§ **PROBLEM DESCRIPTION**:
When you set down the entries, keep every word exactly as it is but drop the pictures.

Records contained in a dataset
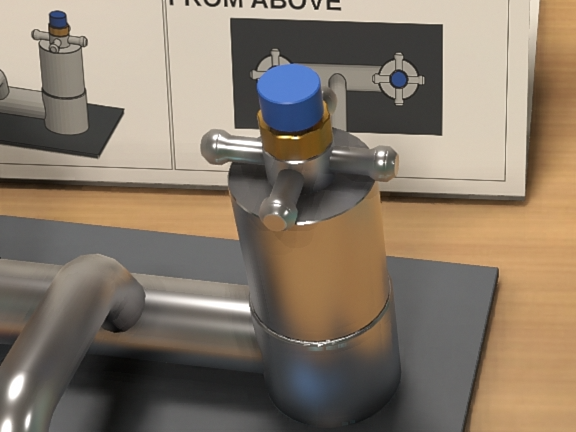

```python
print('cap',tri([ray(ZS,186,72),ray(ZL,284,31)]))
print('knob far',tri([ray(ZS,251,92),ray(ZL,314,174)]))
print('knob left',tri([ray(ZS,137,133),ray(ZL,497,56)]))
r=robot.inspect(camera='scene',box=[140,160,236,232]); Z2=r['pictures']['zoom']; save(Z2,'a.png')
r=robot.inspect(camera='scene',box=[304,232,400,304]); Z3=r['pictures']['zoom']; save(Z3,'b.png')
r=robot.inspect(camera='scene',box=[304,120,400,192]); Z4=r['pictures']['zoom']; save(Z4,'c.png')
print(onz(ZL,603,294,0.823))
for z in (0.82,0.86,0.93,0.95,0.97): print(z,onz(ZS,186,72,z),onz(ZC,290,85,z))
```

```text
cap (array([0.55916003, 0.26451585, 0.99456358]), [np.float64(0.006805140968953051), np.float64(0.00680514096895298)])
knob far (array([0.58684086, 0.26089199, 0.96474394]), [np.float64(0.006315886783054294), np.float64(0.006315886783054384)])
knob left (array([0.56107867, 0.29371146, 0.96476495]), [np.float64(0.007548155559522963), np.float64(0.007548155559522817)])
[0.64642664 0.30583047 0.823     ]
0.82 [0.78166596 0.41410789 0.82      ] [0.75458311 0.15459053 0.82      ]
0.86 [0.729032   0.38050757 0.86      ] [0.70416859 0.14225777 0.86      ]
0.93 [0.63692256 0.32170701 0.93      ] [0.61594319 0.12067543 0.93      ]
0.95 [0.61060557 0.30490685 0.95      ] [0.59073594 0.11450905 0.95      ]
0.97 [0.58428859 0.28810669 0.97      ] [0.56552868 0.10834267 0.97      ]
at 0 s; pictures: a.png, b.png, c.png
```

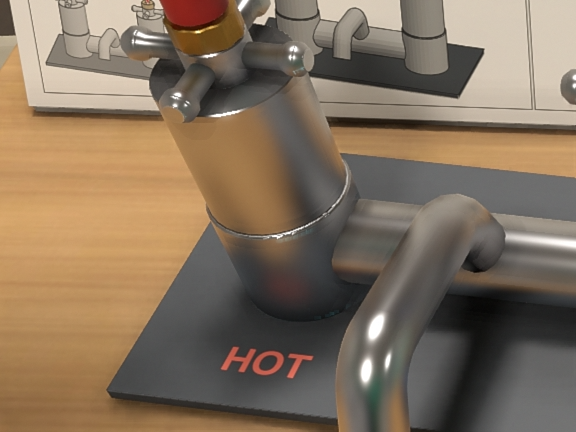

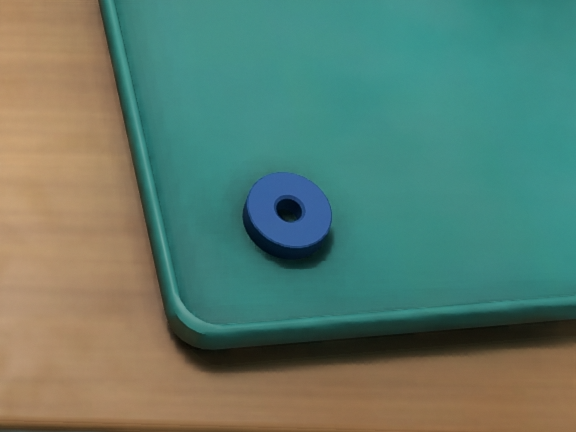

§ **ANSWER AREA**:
```python
print('cap',tri([ray(ZS,186,72),ray(ZL,284,31)]))
print('knob far',tri([ray(ZS,251,92),ray(ZL,314,174)]))
print('knob left',tri([ray(ZS,137,133),ray(ZL,497,56)]))
r=robot.inspect(camera='scene',box=[140,160,236,232]); Z2=r['pictures']['zoom']; save(Z2,'a.png')
r=robot.inspect(camera='scene',box=[304,232,400,304]); Z3=r['pictures']['zoom']; save(Z3,'b.png')
r=robot.inspect(camera='scene',box=[304,120,400,192]); Z4=r['pictures']['zoom']; save(Z4,'c.png')
print(onz(ZL,603,294,0.823))
for z in (0.82,0.86,0.93,0.95,0.97): print(z,onz(ZS,186,72,z),onz(ZC,290,85,z))
```

```text
cap (array([0.55916003, 0.26451585, 0.99456358]), [np.float64(0.006805140968953051), np.float64(0.00680514096895298)])
knob far (array([0.58684086, 0.26089199, 0.96474394]), [np.float64(0.006315886783054294), np.float64(0.006315886783054384)])
knob left (array([0.56107867, 0.29371146, 0.96476495]), [np.float64(0.007548155559522963), np.float64(0.007548155559522817)])
[0.64642664 0.30583047 0.823     ]
0.82 [0.78166596 0.41410789 0.82      ] [0.75458311 0.15459053 0.82      ]
0.86 [0.729032   0.38050757 0.86      ] [0.70416859 0.14225777 0.86      ]
0.93 [0.63692256 0.32170701 0.93      ] [0.61594319 0.12067543 0.93      ]
0.95 [0.61060557 0.30490685 0.95      ] [0.59073594 0.11450905 0.95      ]
0.97 [0.58428859 0.28810669 0.97      ] [0.56552868 0.10834267 0.97      ]
at 0 s; pictures: a.png, b.png, c.png
```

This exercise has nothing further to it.